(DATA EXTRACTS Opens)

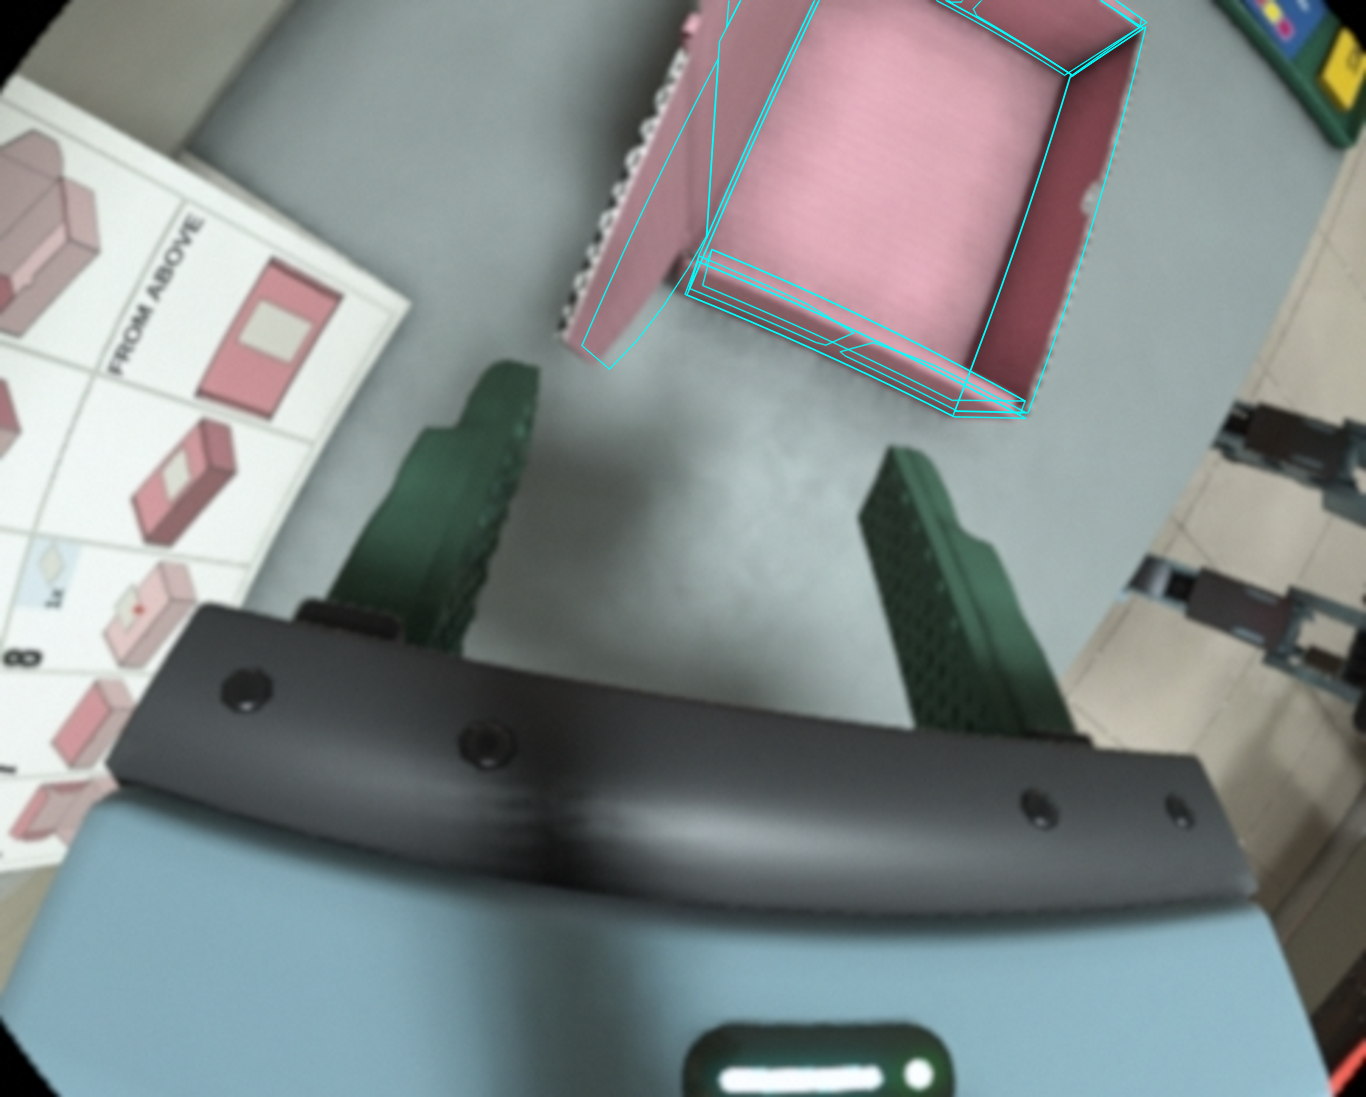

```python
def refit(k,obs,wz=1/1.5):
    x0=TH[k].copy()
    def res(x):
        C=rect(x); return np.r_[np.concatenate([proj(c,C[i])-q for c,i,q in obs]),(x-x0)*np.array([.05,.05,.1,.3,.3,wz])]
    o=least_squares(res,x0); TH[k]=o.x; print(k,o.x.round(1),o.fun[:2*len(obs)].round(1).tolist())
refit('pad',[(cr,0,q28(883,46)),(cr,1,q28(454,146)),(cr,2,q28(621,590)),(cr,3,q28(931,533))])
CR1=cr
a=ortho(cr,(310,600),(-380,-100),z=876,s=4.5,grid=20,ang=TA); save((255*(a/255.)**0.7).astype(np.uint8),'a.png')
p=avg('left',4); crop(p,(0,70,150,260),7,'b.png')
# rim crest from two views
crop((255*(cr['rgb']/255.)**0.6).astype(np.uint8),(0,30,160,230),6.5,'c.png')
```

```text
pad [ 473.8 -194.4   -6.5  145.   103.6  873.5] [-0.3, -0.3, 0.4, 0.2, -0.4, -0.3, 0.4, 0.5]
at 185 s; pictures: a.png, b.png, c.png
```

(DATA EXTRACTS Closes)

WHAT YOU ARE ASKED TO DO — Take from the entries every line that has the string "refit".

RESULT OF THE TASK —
def refit(k,obs,wz=1/1.5):
refit('pad',[(cr,0,q28(883,46)),(cr,1,q28(454,146)),(cr,2,q28(621,590)),(cr,3,q28(931,533))])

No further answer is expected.